За прошедшие дни Густафссон старался приспособиться к новому образу жизни. К нему даже вернулось желание жить и радоваться, он честно пытался привыкнуть к новым условиям, но теперь увидел, что карточный домик надежд зашатался и вот-вот рухнет.
— Но… но…
— Мы можем только одно, — сказал доктор. — Можем подставить им ножку. Вчера, узнав о проделках еженедельника «Глаз», я страшно огорчился. Но вечером мне позвонили с телевидения…
— Одно другого не лучше, — вырвалось у Густафссона.
— Ну, не скажите, тут все дело в передаче. Вас, например, хотят представить в субботней развлекательной программе. Тут и речи не может быть о выслеживании или разнюхивании, о сенсациях, новинках, чудесах или как там еще называются их другие передачи. Если б они позвонили мне позавчера, я попросил бы их повременить.
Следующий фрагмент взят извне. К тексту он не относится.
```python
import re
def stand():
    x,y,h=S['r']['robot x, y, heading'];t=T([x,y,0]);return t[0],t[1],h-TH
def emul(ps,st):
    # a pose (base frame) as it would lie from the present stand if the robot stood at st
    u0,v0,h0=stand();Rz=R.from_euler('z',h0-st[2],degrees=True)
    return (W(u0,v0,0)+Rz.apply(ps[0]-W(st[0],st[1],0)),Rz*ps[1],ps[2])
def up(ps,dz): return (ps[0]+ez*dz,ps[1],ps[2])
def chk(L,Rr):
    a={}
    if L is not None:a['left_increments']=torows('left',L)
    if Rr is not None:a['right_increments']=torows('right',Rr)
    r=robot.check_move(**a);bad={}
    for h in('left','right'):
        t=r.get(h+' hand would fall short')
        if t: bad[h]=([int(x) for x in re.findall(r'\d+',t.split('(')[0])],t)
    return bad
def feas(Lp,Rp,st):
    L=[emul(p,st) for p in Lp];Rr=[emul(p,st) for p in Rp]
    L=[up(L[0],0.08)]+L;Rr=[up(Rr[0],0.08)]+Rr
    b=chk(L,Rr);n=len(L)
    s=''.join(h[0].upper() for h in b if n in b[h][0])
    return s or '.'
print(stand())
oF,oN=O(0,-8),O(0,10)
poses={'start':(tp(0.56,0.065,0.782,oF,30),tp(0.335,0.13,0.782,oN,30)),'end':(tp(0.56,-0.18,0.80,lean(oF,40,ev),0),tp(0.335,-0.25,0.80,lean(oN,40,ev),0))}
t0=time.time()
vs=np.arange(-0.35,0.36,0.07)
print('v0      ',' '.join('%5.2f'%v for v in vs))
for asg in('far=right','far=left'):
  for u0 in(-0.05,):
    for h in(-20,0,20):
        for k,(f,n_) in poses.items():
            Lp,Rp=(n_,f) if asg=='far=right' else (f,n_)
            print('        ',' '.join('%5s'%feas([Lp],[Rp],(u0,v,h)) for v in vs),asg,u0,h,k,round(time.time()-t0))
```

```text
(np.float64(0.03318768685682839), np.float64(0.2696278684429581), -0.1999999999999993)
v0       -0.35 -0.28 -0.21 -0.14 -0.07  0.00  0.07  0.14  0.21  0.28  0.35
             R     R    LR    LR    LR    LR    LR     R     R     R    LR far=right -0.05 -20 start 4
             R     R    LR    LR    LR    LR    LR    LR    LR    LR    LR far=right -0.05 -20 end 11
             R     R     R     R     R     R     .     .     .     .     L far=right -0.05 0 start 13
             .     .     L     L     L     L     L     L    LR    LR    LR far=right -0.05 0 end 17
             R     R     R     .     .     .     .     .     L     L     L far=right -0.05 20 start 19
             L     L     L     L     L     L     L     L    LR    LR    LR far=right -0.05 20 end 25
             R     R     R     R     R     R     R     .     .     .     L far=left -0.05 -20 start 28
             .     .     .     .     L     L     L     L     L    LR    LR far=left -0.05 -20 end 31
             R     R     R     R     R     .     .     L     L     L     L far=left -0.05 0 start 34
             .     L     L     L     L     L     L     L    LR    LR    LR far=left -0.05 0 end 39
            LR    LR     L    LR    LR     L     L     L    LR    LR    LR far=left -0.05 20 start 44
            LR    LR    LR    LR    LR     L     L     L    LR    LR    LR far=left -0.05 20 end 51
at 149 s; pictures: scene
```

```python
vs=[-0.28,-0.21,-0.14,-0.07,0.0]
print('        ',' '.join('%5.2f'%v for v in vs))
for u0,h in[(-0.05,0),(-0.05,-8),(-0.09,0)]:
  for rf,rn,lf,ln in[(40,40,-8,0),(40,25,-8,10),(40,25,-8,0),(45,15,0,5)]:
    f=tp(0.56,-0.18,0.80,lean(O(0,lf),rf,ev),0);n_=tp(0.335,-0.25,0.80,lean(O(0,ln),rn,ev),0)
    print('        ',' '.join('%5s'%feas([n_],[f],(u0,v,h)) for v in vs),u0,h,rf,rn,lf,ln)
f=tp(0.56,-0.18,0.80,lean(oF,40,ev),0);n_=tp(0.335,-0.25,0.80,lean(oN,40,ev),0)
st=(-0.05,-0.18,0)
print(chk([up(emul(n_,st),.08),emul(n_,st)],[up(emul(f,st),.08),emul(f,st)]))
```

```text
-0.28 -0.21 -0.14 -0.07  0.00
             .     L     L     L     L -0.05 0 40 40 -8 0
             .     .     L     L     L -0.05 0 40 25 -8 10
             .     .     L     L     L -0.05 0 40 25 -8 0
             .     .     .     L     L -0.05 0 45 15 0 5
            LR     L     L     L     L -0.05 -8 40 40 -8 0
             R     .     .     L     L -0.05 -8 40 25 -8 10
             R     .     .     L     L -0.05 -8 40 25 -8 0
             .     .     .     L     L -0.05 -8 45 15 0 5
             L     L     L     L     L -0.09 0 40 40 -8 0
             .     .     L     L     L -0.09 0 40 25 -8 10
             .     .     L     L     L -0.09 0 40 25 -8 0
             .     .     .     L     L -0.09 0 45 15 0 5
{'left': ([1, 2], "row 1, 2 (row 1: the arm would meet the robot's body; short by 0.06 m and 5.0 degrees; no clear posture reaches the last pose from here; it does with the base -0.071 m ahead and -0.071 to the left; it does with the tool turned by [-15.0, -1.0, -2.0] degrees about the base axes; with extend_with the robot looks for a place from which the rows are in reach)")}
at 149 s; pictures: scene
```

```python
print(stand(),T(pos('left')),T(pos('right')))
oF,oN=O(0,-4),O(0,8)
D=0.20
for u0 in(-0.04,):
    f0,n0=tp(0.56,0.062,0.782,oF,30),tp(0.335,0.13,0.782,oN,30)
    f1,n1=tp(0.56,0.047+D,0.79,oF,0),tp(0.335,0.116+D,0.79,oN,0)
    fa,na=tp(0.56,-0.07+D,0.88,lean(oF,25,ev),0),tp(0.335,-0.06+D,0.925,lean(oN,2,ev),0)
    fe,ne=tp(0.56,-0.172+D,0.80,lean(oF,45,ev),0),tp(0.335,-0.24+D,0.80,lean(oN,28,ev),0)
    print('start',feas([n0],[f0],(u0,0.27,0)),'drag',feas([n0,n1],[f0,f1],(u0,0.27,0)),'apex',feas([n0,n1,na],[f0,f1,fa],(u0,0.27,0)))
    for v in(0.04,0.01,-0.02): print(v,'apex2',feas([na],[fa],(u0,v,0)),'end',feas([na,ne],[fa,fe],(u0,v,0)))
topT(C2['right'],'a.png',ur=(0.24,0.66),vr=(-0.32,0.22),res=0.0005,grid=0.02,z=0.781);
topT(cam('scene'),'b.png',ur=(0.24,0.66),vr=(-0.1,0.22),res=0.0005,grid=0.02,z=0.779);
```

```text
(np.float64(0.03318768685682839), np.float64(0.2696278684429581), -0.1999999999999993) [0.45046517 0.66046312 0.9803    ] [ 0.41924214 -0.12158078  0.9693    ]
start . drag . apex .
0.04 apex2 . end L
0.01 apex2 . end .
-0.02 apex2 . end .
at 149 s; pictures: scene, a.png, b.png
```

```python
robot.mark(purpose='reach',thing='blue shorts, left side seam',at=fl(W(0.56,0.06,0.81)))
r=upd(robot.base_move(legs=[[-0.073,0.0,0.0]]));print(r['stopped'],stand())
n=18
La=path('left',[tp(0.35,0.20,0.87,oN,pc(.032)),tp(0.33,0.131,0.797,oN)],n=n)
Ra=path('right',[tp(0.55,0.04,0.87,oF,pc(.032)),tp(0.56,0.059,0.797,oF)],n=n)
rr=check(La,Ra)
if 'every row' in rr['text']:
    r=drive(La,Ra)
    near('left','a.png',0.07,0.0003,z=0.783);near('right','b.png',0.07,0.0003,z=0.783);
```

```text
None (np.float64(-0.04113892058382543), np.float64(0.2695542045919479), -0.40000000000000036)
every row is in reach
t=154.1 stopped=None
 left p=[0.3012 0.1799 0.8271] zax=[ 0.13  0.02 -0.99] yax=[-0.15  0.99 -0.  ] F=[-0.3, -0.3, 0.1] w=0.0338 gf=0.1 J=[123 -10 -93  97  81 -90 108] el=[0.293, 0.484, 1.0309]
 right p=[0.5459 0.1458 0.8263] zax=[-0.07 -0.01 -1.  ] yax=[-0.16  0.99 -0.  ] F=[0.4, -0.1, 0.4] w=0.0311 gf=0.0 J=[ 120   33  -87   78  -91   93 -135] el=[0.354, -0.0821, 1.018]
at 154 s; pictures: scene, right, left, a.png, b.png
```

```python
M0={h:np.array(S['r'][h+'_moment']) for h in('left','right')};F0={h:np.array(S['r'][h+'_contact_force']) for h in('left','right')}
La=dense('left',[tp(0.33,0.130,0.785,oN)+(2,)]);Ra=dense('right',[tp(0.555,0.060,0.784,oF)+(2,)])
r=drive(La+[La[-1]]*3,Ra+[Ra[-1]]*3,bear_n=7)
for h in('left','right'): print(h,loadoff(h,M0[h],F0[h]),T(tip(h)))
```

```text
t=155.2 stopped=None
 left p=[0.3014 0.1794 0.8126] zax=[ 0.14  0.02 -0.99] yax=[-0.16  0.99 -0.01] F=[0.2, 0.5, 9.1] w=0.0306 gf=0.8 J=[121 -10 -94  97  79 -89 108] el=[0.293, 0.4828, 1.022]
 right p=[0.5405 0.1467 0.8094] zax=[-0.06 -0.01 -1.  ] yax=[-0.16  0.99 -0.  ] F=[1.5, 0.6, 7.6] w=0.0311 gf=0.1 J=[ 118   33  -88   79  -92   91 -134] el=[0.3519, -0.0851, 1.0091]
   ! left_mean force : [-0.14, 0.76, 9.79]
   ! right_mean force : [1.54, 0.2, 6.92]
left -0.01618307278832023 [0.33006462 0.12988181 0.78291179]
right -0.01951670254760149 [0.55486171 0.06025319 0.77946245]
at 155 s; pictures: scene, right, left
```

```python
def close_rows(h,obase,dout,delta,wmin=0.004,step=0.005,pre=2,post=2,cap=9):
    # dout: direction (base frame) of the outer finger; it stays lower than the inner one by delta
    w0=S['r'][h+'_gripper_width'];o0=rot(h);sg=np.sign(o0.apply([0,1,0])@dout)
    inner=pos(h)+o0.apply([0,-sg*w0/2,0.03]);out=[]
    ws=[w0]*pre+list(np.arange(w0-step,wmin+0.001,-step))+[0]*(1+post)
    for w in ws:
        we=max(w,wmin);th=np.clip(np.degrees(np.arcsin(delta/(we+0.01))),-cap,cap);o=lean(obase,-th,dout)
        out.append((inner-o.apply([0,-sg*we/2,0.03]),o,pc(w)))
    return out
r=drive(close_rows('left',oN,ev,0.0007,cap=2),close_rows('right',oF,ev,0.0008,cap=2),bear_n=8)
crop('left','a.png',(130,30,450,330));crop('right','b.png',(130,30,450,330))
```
Но теперь все складывается так, что у нас нет выбора. Я представляю себе наше выступление так: сперва я рассказываю о вертотоне и его действии, потом слово предоставляется вам, и вы отвечаете на вопросы или что-нибудь в этом роде… По крайней мере Аффе, который ведет эту передачу, показался мне достаточно тактичным.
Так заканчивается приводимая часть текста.